Heat the lemon juice together with the water and the vanilla pod (split and scraped out). Mix the sugar with the pectin, then pour into the hot lemon juice mixture. Bring to the boil for 10 s. Pour into moulds measuring approx. 3 × 2 cm. Place them in the freezer to solidify. Turn out just before using.
For the coriander base, soak the gelatine in cold water for at least 30 min before use. Meanwhile, heat the milk in a saucepan with 80 g cream and the finely chopped coriander. Add the Sauceline and bring to the boil, stirring constantly. Squeeze out the gelatine and incorporate. Leave to cool to around 35 °C.
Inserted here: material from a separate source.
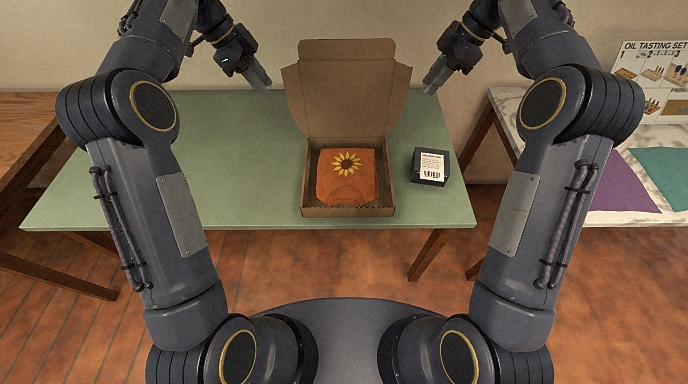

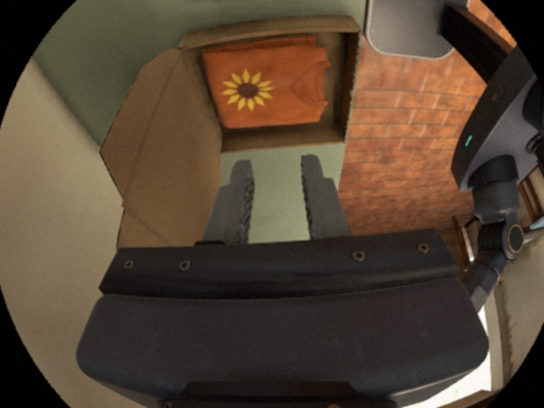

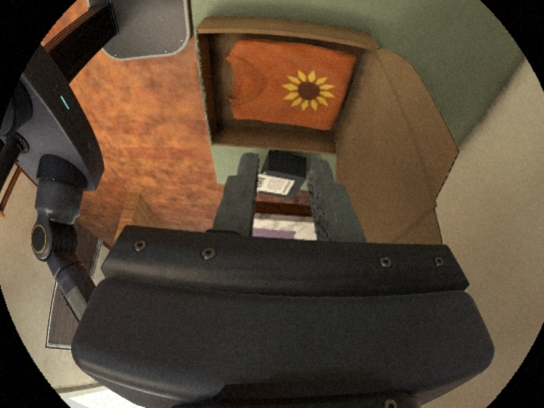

Whip up 100 g of well chilled cream until light using a stand or hand-held mixer. Whisk the egg whites to soft peaks, adding the sugar. The cream and whisked egg whites must be soft to produce the correct airy texture in the mousse. Fold the whisked egg whites into the whipped cream. Then fold the coriander base into that mixture.
Half-fill 6 glasses with the mousse. Place a frozen portion of lemon coulis into each one, then cover with mousse. Set aside in the refrigerator for at least 3 or 4 hours, until serving. Enjoy cold.
If you do not have any 3 × 2 cm moulds, you can pour the mixture into an ice cube tray.